When the auction-rate-securities market went into seizure in February and early March, it only added to the headaches of hedge funds operating in the municipal bond market, triggering prompt liquidations and $3 billion in losses.
Though hedge funds may not have had a large direct stake in the ARS market, the carryover effect from the meltdown caused such a downward spiral in muni prices that it gutted their value relative to taxable securities. This caused liquidations in the hedge funds’ highly leveraged positions in the tender-options bond market. The losses are likely to continue in the muni market, given hedge fund liquidations and the expected flood of municipal bond refinancing by issuers who have relied on ARSs for short-term financing. What’s also keeping money out of the muni market, say hedge fund managers, is the reluctance of banks to give hedge funds extensive repo lines. Uncertainty over bond insurers doesn’t help.
Auction-rate securities — introduced in 1984 and estimated by Bank of America Corp. to be a $330 billion market — are used by municipalities (as well as nonprofits, universities and closed-end muni bond funds) for short-term financing. Though they have nominal long-term maturities, ARSs are priced and traded as short-term instruments because of their interest rate reset mechanism and the willingness of investment banks to provide clearing bids to maintain a market. Until recently, most ARS investors were high-net-worth individuals and corporations, which treated these securities as cash equivalents. But corporations abandoned the market after a March 2007 decision by the Financial Accounting Standards Board to strike “cash equivalents” from cash flow and balance-sheet statements. This left high-net-worth individuals as the primary buyers. For a time, investment banks continued to submit bids to ensure that auctions would clear. But given the banks’ increasingly constrained balance sheets, they could no longer afford to do so; in February, 80 percent of ARS auctions failed. This triggered provisions that in some cases caused yields to reset at as high as 12 percent.
“Few municipalities are prepared to have their interest rate costs double or triple,” notes Robert Fuller, a principal at Hopewell, New Jersey–based Capital Markets Management. Fuller advises health care, higher education and municipality issuers, and expects ARS debt to be refinanced in the next few months. “The rate push on the rest of the muni market should be substantial,” he says.

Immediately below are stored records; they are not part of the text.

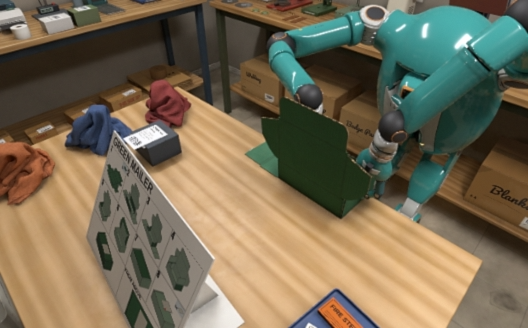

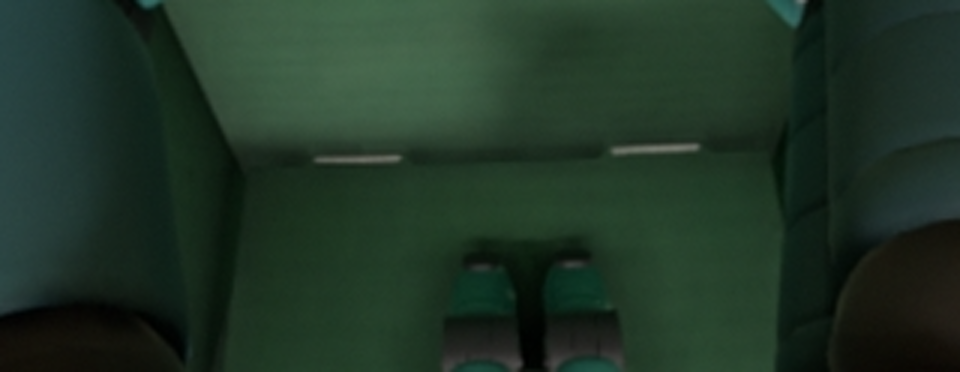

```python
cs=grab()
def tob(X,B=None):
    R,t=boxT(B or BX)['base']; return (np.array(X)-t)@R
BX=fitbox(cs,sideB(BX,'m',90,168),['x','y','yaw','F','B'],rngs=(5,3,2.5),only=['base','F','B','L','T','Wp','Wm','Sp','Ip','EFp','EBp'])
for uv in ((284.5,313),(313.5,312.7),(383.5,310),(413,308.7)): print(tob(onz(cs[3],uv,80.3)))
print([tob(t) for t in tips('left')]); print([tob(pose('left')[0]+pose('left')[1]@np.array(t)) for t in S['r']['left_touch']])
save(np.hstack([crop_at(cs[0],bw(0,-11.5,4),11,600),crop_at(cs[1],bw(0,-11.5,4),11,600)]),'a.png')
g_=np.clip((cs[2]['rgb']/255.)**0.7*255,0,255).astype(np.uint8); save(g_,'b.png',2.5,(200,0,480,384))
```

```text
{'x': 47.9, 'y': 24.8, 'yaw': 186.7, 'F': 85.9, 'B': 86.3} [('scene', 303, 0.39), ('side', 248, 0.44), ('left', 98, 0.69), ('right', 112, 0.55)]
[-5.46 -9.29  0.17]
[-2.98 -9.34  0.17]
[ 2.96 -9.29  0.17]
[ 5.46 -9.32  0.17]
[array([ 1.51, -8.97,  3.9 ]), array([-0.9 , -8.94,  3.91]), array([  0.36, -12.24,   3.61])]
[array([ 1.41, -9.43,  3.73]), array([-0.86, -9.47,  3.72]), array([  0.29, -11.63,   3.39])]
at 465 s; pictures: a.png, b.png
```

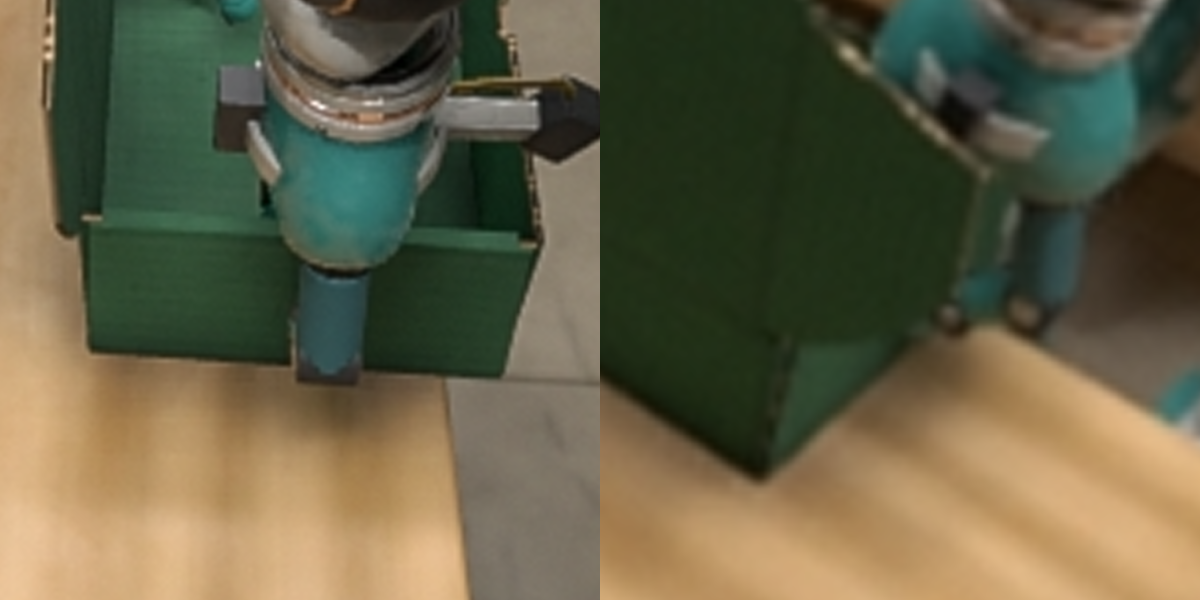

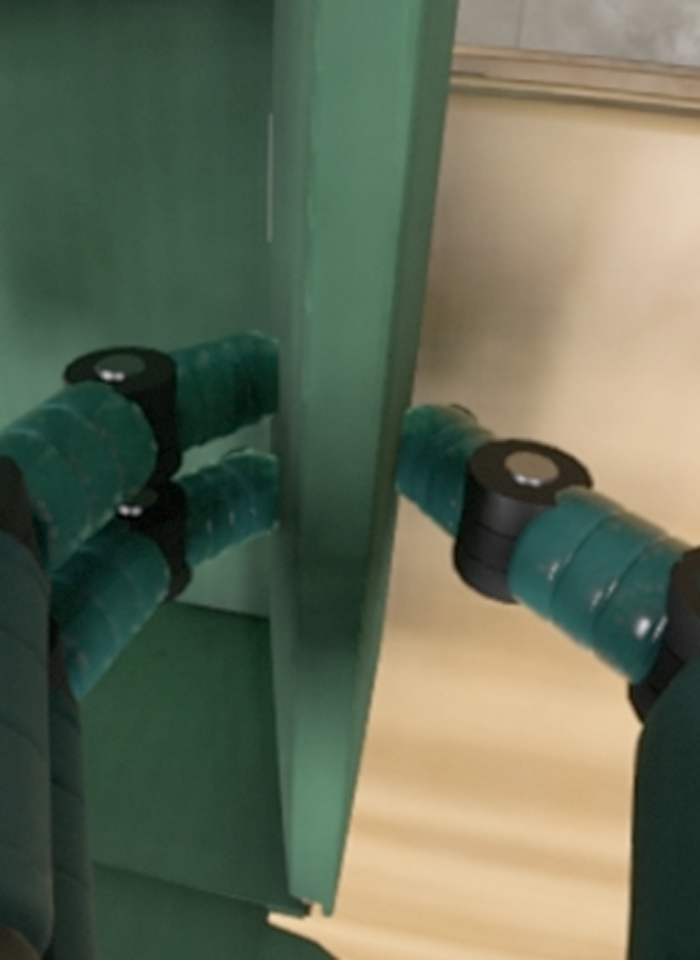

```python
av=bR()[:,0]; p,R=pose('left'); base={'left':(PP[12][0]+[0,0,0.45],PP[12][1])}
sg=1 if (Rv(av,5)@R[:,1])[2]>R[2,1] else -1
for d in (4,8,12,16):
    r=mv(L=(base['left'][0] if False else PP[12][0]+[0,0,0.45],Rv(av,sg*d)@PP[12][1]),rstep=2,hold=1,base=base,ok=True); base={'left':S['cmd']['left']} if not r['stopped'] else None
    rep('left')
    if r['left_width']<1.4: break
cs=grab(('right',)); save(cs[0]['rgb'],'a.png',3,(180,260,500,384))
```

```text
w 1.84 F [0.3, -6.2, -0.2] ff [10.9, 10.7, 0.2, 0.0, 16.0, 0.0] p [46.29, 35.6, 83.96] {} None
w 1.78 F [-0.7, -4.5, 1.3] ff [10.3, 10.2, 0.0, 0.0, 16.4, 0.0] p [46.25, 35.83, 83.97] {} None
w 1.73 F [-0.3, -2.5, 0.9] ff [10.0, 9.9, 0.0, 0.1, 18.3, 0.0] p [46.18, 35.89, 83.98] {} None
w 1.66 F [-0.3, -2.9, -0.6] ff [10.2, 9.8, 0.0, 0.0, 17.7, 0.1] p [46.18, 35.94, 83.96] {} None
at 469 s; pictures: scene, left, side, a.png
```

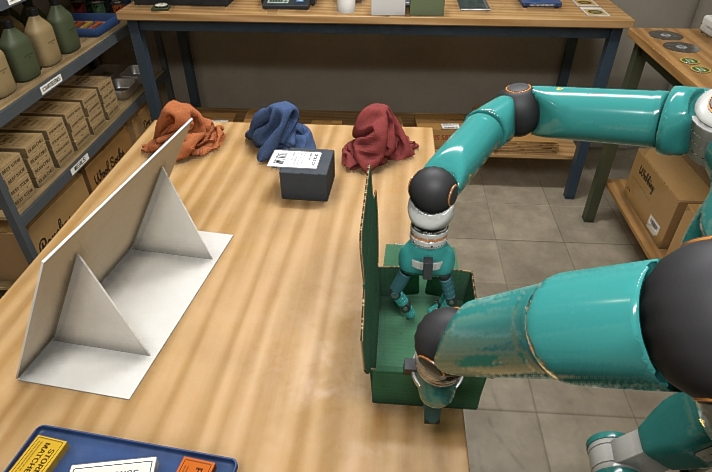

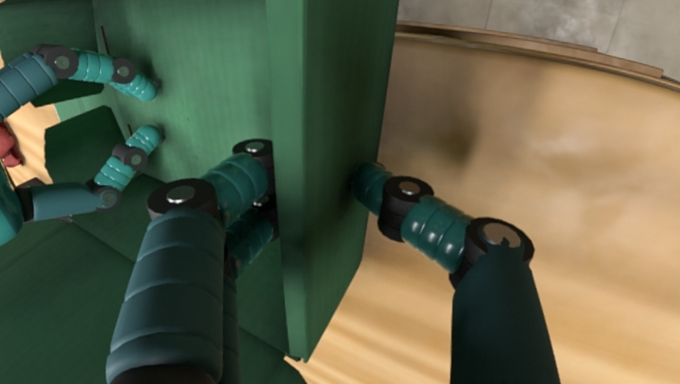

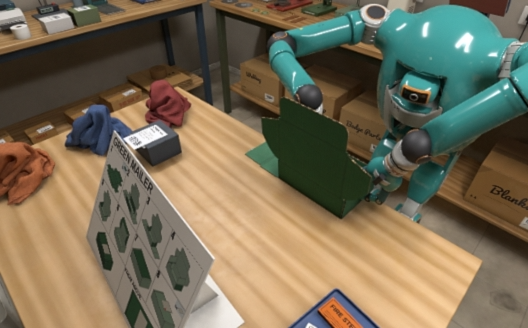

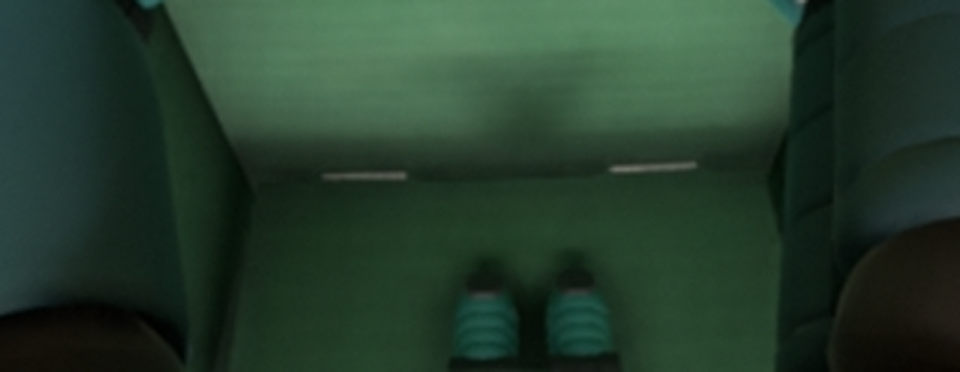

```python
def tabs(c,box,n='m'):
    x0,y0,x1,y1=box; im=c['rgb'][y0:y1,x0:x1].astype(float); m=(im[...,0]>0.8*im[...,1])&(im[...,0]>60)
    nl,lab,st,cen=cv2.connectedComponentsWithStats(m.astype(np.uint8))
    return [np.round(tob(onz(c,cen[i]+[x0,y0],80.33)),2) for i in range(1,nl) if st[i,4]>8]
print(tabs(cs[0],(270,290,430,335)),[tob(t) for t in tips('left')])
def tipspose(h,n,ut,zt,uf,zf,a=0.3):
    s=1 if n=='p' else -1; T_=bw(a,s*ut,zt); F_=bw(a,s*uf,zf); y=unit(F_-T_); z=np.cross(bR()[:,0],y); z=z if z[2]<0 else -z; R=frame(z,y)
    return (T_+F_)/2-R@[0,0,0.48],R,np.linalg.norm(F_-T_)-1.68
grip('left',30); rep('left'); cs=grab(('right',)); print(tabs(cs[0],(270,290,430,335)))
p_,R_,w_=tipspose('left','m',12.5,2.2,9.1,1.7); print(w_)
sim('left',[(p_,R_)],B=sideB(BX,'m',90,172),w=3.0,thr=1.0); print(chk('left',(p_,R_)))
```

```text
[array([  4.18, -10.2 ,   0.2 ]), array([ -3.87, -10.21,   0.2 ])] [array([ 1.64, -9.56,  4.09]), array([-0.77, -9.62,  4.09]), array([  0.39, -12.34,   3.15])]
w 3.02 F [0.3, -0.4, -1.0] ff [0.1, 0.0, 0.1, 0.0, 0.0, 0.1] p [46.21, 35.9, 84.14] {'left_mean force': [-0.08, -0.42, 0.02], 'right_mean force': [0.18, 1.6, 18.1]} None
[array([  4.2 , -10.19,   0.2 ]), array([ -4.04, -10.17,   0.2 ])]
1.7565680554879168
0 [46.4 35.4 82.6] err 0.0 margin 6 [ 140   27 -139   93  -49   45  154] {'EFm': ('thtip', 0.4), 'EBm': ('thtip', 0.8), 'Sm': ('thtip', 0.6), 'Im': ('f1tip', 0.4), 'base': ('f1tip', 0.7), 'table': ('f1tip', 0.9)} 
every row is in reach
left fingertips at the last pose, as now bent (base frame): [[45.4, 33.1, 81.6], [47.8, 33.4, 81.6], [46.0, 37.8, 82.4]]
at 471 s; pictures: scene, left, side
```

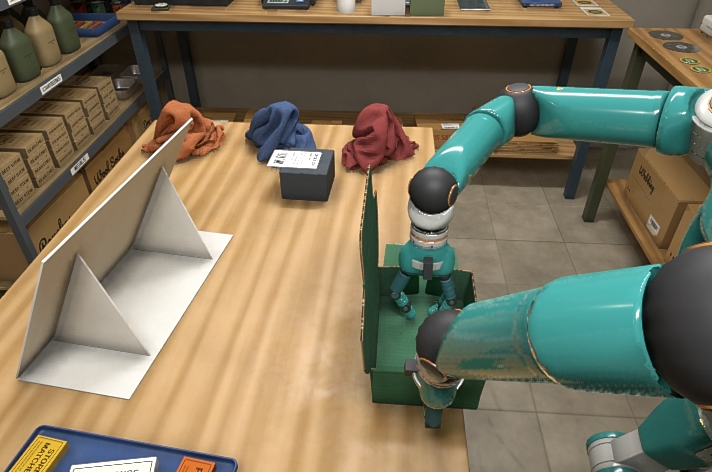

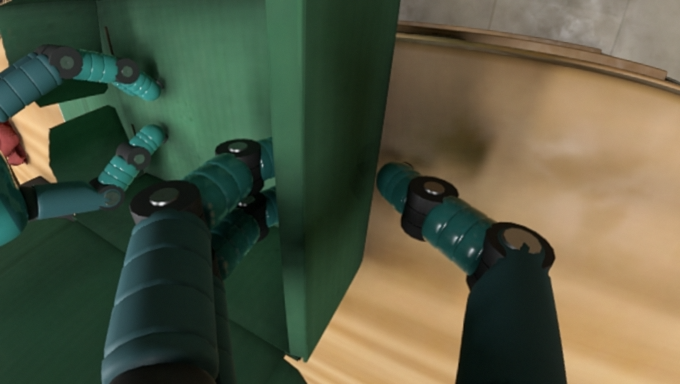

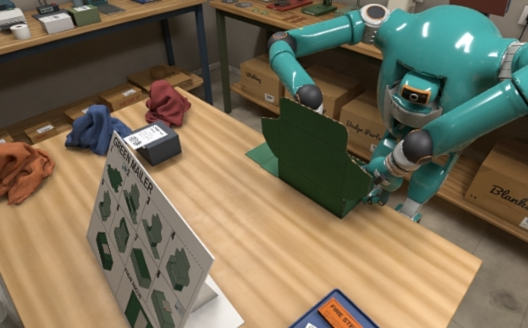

Meanwhile, high muni yields have attracted buyers like insurance companies and fixed-income specialist Pacific Investment Management Co., which do not depend on the credit market.
Although muni rates may have bottomed relative to taxable securities, hedge fund managers caution that more turbulence may be coming, given the wave of muni refinancings, uncertainty about monoline insurers and, in particular, the bank balance-sheet problems. “It’s very difficult to get leverage right now,” says one New York hedge fund manager who spoke on condition of anonymity. “We had a bank tell us they couldn’t give us any repo lines because they were all being used by their more profitable equity fund clients.”